Um so unverständlicher erscheint es internationalen Beobachtern der österreichischen Entwicklung (wie dem deutschen Design-Vordenker Professor Michael Erlhoff), daß "ausgerechnet Österreich gewissermaßen rückläufig zu handeln beabsichtigen könnte und seinem international renommierten Institut für Formgebung die Aktionsfähigkeit entziehen will". 

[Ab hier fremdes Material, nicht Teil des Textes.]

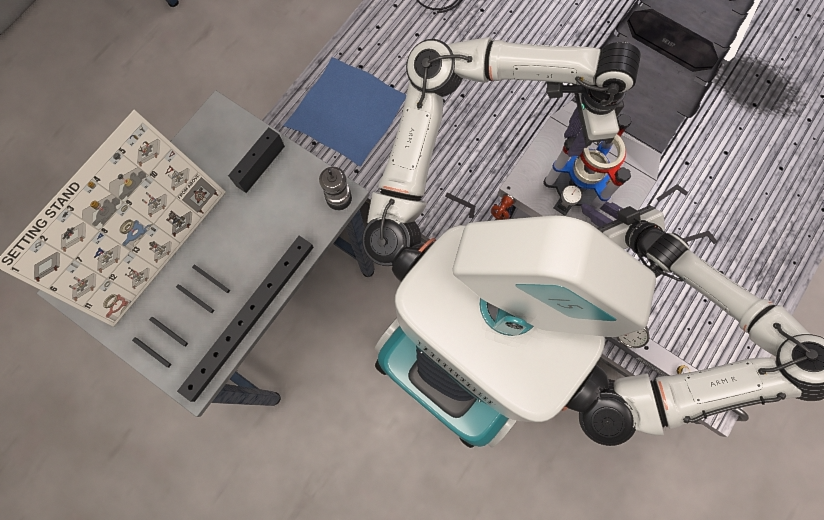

Die bevorstehende Übernahme des EU-Ratsvorsitzes durch unser Land wäre eine gute Gelegenheit, die anstehende Modernisierung des Unternehmens Österreich  durch ein umfassendes und langfristig angelegtes Marketingkonzept für das Produkt Österreich  zu ergänzen. Strategisch wäre ein derartiges Konzept darauf auszurichten, österreichische Kreativität und Innovations-Kompetenz zu promoten: Nicht Exportförderung oder Technologie-Milliarden alleine führen zum Erfolg. Die notwendige Neu-Positionierung unseres Landes im europäischen Kontext kann nur dann gelingen, wenn wir die kreativen Fähigkeiten dieses Landes selbst zum Exportfaktor machen. 

03/98 - Dr. Gerhard Feltl ist Geschäftsführer des Kommunikationskonzerns IWG-Holding, Vizepräsident der Wiener Festwochen sowie Lehrbeauftragter am Institut für Kommunikationswissenschaften der Universität Salzburg.